A review of For Cause and Comrades: Why Men Fought in the Civil War (Oxford, 1997) by James McPherson
Miss Emma Holmes of Charleston, SC, and a survivor of the War Between the States, has left us one of innumerable diaries from the South about the conflict of 1861-1865 (see The Diary of Miss Emma Holmes, 1861-1866 edited by John E Marszalek [Baton Rouge: LSU, 1979]. A few quotes from this source will serve to introduce Prof. McPherson’s latest work which is also a much needed corrective analysis of what the Civil War was all about.
“‘The United States,’ now alas broken into fragments through the malignity and fanaticism of the Black Republicans….Doubly proud am I of my native state, that she should be the first to arise and shake off the hated chain which linked us with Black Republicans and Abolitionists. . .” (Feb. 13,1861, p. 1)
“Old Abe Lincoln was inaugurated today amidst bayonets bristling from the housetops as well as streets. His speech was just what was expected from him, stupid, ambiguous, vulgar and insolent, and is everywhere considered as a virtual declaration of war.” (Mar. 4,1861, p. 11)
“Every day brings fresh accounts of the demoniac fury & hatred of the Northerners towards the Southerners & South Carolinians especially.
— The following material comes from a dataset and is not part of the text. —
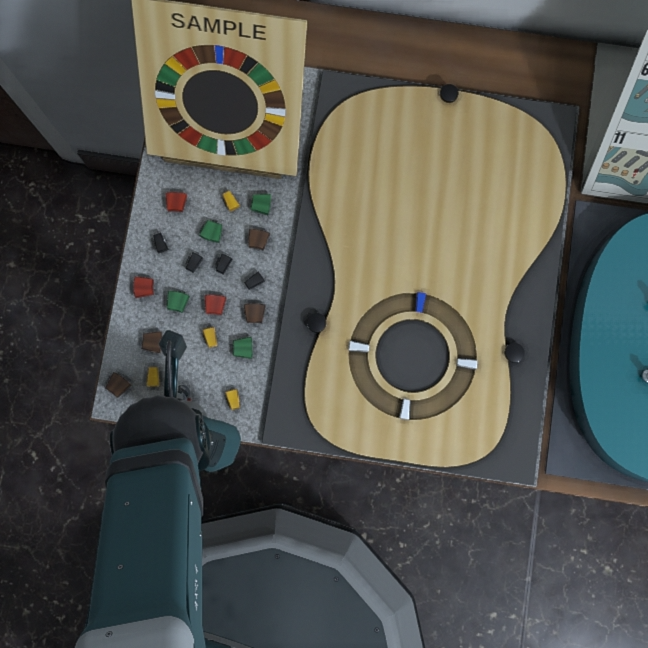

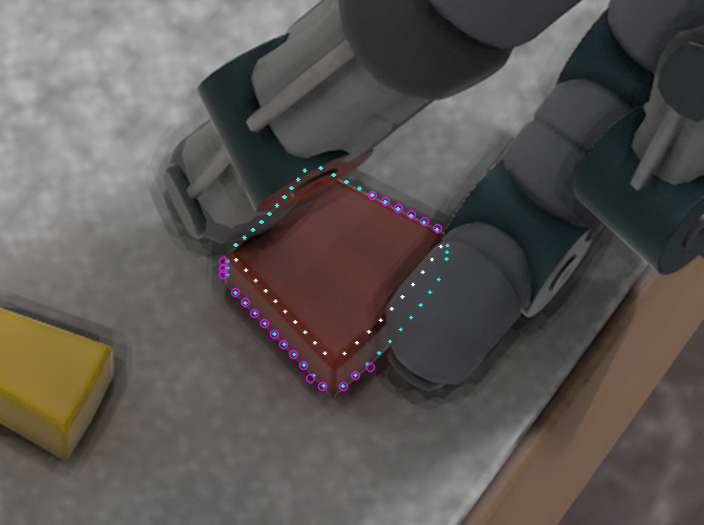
The fury with which the ‘Sans Culottes’ of the French Revolution sought the Aristocrats never equaled theirs.” (May 1,1861, p. 40)
“It is worthy of remark how many of the descendants of Virginia’s revolutionary heroes are now holding high positions in the C. S. A [Descendants of Light-Horse Harry Lee, Thomas Jefferson, John Marshall, and George
Washington are noted.] (May 13, 1861. p. 46)
“Their brothers [of the sisters named Bates] sympathize with the South and think that the North broke the Constitution thereby justifying secession. …” (June 1, 1861, p. 53)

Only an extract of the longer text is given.